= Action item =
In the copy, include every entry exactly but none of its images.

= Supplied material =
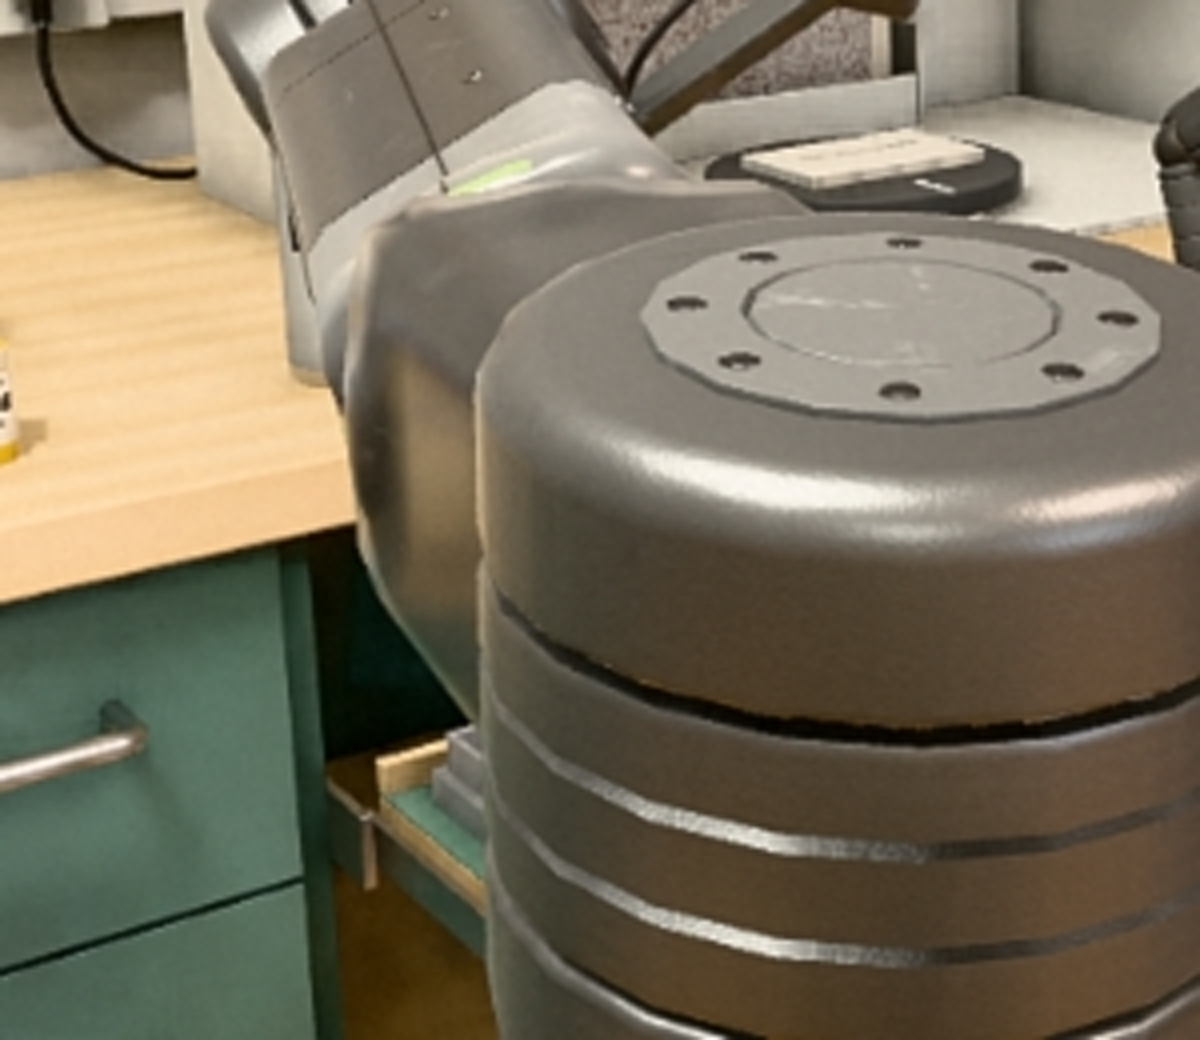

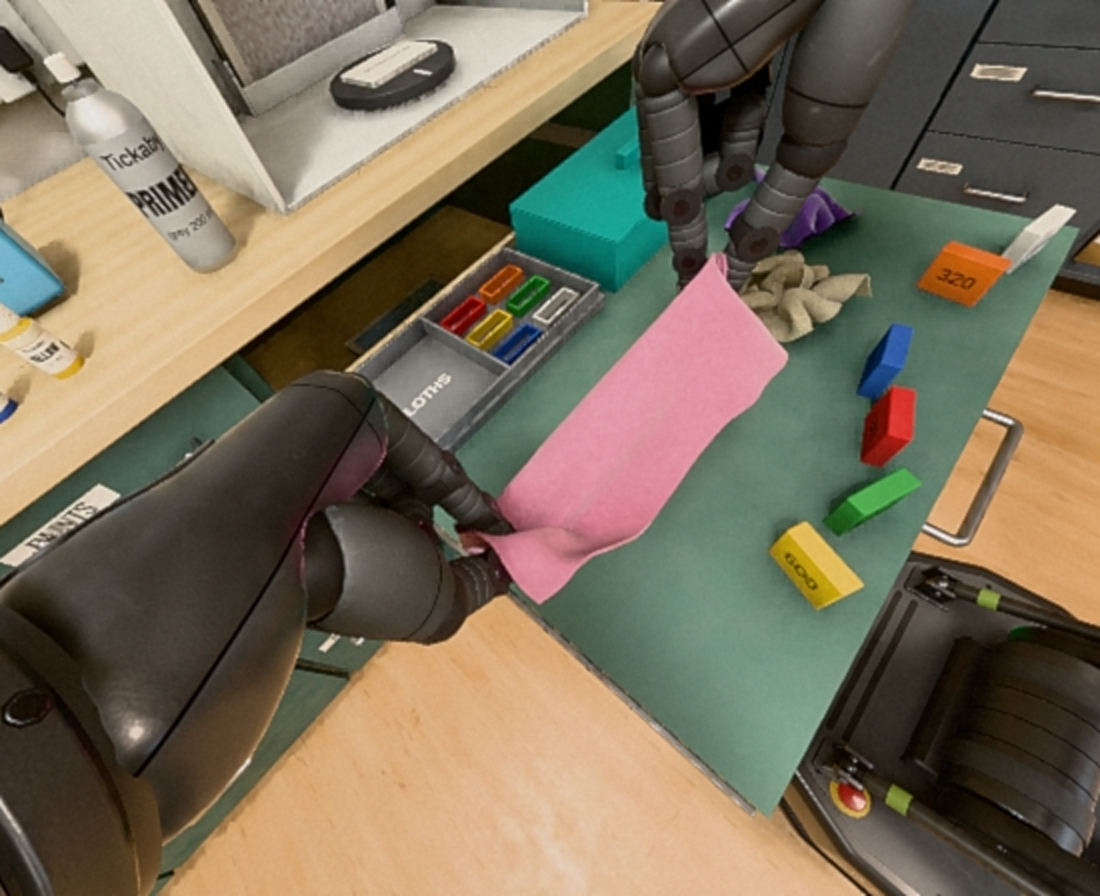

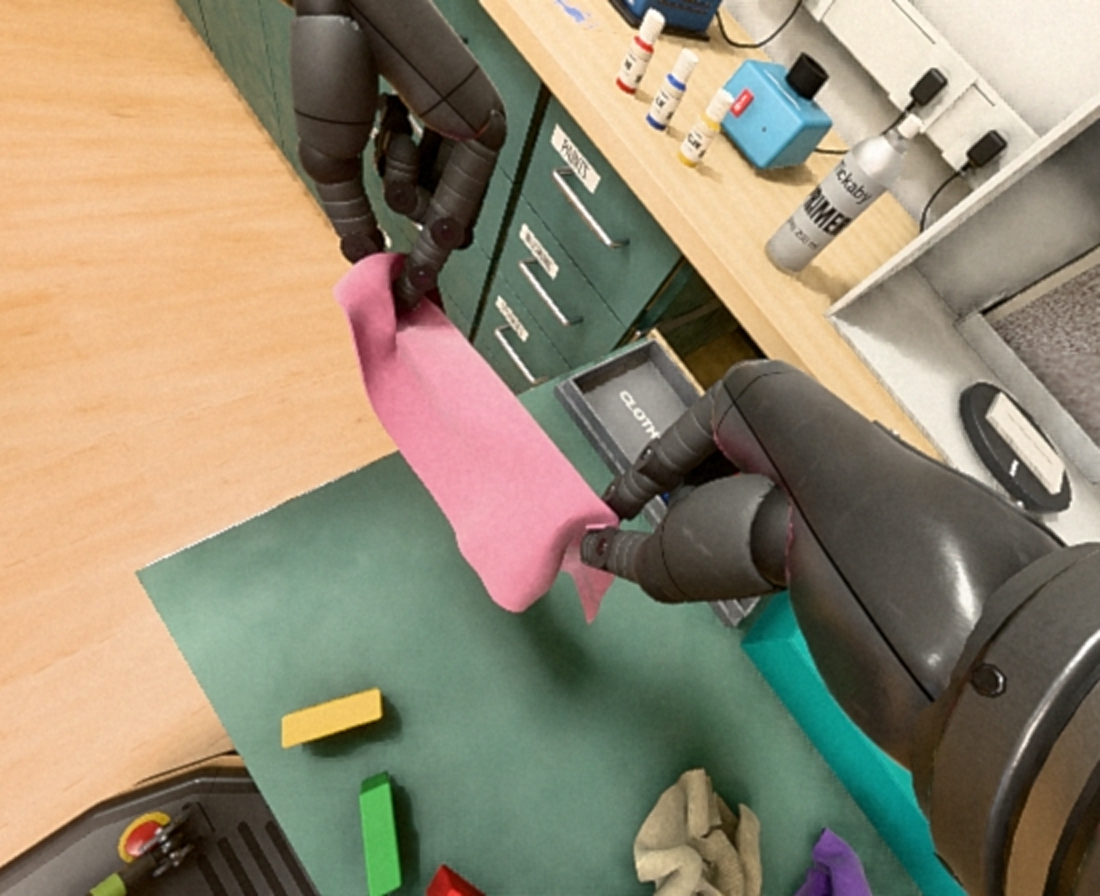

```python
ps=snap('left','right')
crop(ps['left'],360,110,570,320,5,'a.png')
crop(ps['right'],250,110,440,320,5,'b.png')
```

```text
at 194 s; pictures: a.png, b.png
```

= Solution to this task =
```python
ps=snap('left','right')
crop(ps['left'],360,110,570,320,5,'a.png')
crop(ps['right'],250,110,440,320,5,'b.png')
```

```text
at 194 s; pictures: a.png, b.png
```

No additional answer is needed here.